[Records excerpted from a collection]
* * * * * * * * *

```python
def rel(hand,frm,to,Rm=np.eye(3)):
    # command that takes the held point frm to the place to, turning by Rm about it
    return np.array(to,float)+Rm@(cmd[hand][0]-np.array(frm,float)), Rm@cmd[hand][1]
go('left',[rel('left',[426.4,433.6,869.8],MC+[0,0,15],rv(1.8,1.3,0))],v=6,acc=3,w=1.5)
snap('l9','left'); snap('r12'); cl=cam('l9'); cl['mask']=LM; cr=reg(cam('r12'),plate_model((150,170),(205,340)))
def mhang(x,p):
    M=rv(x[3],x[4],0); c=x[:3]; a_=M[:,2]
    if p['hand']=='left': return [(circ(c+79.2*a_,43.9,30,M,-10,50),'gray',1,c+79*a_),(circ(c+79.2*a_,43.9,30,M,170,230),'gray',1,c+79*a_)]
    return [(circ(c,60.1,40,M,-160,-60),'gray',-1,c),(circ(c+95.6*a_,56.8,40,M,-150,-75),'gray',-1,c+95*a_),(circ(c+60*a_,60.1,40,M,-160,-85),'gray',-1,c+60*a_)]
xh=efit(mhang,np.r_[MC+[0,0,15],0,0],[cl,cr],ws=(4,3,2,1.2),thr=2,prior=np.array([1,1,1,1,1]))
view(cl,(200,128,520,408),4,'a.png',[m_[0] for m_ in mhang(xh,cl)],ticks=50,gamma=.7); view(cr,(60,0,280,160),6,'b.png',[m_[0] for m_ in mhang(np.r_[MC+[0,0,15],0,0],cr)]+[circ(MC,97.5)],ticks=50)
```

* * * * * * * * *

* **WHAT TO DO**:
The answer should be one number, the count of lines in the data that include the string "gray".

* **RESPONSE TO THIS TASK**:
2